At times, the state-by-state law differences can make the US seem less of a unified country and more a collection of 50 different nations.
Appreciating all of that sounds a little daunting, but Melancon is equally quick to highlight the similarities between the two nations, pointing to the near-identical business environments and focus on higher education that will make a transition overseas significantly easier.
“There’s a lot of similarity between the American approach and the Australian approach. The business environment, or ecosystem, here is very entrepreneurial. I think the Australian business system is very entrepreneurial,” he says.
“We’re both relatively new, modern, free-market economies, and certainly the political whims ebb and flow. We’re not about barriers to doing work.
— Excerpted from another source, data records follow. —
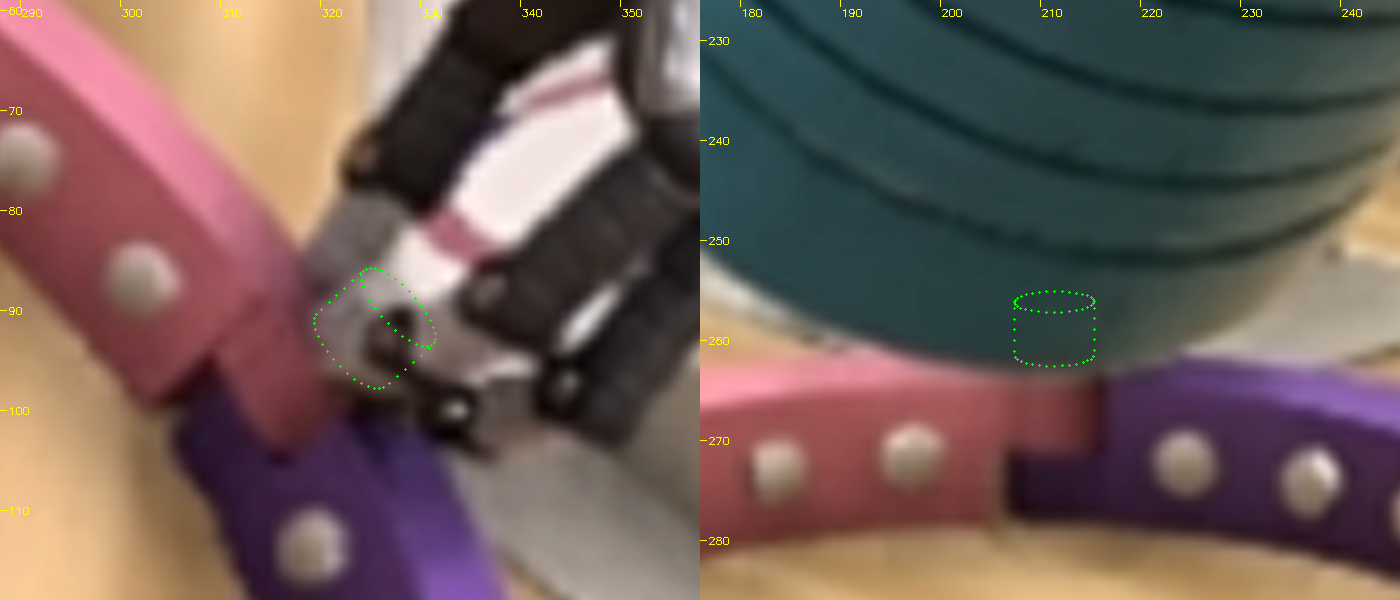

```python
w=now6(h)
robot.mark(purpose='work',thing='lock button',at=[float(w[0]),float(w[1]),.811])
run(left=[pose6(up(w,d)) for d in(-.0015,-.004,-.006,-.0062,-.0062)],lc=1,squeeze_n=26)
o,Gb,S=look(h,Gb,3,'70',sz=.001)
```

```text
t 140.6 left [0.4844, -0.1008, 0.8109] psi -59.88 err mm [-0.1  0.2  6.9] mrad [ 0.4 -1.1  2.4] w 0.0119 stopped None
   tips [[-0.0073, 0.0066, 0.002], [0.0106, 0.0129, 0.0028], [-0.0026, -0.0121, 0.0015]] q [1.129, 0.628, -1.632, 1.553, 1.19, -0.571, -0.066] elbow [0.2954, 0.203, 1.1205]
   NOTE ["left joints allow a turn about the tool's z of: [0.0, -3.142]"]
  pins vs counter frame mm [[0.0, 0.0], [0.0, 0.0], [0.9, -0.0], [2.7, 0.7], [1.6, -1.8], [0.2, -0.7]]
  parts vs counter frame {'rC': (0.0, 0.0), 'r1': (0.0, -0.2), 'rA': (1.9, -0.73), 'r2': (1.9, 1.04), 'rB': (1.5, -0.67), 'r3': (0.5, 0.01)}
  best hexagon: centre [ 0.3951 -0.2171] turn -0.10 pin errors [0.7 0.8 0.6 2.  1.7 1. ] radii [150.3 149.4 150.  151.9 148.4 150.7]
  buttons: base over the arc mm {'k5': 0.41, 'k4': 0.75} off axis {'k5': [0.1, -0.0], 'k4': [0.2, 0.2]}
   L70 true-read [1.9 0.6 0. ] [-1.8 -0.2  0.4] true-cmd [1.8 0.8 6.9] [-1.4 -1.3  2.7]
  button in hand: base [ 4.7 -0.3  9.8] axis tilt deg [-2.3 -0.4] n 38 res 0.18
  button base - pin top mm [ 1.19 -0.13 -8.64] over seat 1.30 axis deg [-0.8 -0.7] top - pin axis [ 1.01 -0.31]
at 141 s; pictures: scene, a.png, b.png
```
In order to have businesses, we’re both about economies that enable businesses. That’s not the case everywhere in the world.”
Backed by university systems
“The professional space in Australia relies heavily on the university system. That’s certainly what an American footprint looks like, and that’s how professionals are created. You have very strong academic environments that teach the profession in Australia. You’d find that, as well, in the United States.
“I think both the professions are about the same. Yes, an Australian CPA is much more likely to go into Europe; a European CPA is much more likely to go to Australia, than a US CPA to Australia.
“But now, there is an exception to that. Because of the mining industries – oil, gas and things of that nature – on the west coast of Australia, there is more of a nexus to the United States.”
Similar or not, the doors will soon be open for our finance professionals to hone their craft in the US, and that can only be a good thing for Australian CPAs.
Barry Melancon: view from the top
Barry Melancon’s rise to the top of the world’s biggest accounting organisation reads a little like a John Grisham novel.
Made partner of a Louisiana CPA firm at just 25, Melancon was promoted to president of the state’s accountancy body at a fresh-faced 29. Finally, at 37, Melancon rose to president and chief executive of the AICPA in 1995, a position he’s held ever since.
As the head of the 650,000-member Association of International Certified Professional Accountants, which combines the strengths of the AICPA and the Chartered Institute of Management Accountants, Melancon sees it as his job to wrestle with changing technology and shape it into a strength for the entire profession, big or small, rather than a weakness.
Eligibility requirements
CPA Australia members must meet certain requirements to be eligible for the abbreviated qualification pathway that the recognition agreement provides:
- You have a bachelor’s degree or higher, conferred by an institution deemed acceptable by the US state board where you wish to practise. (Note: some state boards may require you to complete specific coursework or meet additional education criteria.)
- You have completed the CPA Program and hold a CPA designation.
- You are in good standing with CPA Australia.
- You have at least three years’ relevant work experience prior to receiving your CPA Australia designation, and at least two years and eight months of relevant work experience since being admitted as a CPA Australia member. (Note: some state boards may request specific work experience, and the way you verify such experience, for example: by working with the National Association of State Boards of Accountancy’s Experience Verification Service.)
- You meet CPA Australia’s continuing professional development requirements.
Members who acquired their CPA Australia designation through a mutual recognition agreement or reciprocal membership agreement with another professional accounting association are not eligible to follow this abbreviated qualification pathway.